In the controller workstation, the images are pre-processed by the Lemming Toolbox and the cells are detected and tracked in real-time, by means of fast image processing algorithms developed by our team. From the change of position between the microscope frames, the current direction of E.lemming is estimated.

Controller

For controlling E. lemming, our modeling group implemented five different control algorithms, based on the same template. The actual direction of E. lemming, together with the desired direction set by the user and the time-point of the simulation form the inputs of the algorithms, while boolean values for red light and far-red light represent the outputs. Based on original combinations of error minimization, hysteresis, noise suppression and predictions, our algorithms decide what type of light is sent at every time-point. This decision is then send back through the network to the microscope computer, which activates or deactivates the respective diodes, thus closing the loop between the in-silico and in-vivo part of the network.
Furthermore the controller detects if a cell is swimming out of the field of vision of the microscope and automatically adjusts the position of the x/y-stage.
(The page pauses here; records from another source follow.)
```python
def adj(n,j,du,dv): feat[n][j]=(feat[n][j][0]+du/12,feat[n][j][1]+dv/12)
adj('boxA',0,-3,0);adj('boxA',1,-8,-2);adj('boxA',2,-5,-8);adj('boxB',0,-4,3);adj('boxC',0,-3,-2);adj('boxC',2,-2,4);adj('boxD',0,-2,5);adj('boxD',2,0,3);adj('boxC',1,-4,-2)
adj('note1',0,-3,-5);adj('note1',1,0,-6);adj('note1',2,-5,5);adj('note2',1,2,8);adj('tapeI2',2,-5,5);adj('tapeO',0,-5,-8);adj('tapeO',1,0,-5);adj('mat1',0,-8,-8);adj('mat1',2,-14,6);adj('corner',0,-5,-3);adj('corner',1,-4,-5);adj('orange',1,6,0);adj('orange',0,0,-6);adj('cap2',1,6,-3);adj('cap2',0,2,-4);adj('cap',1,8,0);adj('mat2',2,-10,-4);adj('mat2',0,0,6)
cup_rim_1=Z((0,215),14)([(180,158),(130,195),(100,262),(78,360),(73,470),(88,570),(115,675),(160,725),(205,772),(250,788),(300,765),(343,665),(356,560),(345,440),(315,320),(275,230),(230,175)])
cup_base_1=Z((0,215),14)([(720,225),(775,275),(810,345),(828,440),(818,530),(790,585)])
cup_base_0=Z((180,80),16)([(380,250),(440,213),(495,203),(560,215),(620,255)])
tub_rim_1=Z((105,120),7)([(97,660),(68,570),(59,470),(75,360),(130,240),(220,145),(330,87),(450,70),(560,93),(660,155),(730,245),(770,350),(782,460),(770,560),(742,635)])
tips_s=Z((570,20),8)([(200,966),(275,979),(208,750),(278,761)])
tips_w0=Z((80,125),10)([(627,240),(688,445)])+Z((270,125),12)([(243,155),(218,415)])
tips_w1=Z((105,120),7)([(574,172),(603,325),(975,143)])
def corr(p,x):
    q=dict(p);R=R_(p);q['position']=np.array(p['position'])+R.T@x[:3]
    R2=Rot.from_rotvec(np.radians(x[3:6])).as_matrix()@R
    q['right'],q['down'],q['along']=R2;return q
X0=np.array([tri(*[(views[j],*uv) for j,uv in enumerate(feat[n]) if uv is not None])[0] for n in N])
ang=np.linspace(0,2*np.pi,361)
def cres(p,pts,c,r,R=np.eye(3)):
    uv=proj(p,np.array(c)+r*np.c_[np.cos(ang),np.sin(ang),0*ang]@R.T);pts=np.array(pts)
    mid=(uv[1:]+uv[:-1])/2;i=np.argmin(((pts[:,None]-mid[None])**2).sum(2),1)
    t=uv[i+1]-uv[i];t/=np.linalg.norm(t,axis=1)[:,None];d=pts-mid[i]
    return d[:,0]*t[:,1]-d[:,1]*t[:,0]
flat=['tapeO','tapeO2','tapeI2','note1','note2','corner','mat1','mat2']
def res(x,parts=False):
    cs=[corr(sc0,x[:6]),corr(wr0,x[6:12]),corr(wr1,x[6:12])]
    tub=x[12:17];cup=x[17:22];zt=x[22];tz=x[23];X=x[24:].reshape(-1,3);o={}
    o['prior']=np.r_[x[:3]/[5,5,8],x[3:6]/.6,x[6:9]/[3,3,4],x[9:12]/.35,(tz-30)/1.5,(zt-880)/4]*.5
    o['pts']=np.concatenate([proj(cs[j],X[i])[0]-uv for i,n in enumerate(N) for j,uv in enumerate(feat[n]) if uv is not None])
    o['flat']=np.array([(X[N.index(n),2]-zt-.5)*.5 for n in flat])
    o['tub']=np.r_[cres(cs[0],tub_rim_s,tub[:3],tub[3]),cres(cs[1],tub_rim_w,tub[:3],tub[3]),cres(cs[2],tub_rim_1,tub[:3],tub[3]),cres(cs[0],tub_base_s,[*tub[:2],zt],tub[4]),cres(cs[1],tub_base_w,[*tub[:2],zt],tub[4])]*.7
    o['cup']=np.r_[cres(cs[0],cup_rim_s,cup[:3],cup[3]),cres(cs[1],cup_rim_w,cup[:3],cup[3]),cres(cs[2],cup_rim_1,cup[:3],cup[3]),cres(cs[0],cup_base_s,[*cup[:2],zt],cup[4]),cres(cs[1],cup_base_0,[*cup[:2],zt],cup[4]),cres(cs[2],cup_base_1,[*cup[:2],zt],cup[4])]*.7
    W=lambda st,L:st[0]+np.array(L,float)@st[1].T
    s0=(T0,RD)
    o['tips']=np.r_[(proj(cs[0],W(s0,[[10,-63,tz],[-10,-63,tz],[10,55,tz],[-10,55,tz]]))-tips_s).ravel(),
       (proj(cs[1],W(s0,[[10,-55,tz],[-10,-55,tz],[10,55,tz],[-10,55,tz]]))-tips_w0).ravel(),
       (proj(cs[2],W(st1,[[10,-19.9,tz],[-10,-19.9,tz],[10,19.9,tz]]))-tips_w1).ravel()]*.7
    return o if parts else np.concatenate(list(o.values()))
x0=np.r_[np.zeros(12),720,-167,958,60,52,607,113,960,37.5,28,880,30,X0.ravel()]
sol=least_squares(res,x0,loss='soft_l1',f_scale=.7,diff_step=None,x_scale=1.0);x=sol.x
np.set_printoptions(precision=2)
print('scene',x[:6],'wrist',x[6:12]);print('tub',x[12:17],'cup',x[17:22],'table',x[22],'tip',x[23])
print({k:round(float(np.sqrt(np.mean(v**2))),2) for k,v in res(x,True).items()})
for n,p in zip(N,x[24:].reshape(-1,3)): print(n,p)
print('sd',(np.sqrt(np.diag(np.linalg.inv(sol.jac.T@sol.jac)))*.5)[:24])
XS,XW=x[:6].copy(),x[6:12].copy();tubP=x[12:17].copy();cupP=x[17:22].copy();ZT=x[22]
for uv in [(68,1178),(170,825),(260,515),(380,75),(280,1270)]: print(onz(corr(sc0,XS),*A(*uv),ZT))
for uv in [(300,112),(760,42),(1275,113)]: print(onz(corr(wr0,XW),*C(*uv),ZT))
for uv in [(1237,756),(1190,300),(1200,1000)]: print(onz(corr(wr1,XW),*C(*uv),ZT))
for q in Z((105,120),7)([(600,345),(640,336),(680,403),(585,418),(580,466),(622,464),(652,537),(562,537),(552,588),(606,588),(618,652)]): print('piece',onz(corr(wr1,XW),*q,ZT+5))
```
User Experience and Visualization

The Toolbox is connected to either a joystick or a keyboard with which the user can choose the cell he/she wants to control and interactively change the reference direction for the E.lemming in real time.
Finally, the microscope image is post-processed to show the position of all cells, the selected cell and its current and reference direction, and visualized on the computer screen or with a beamer.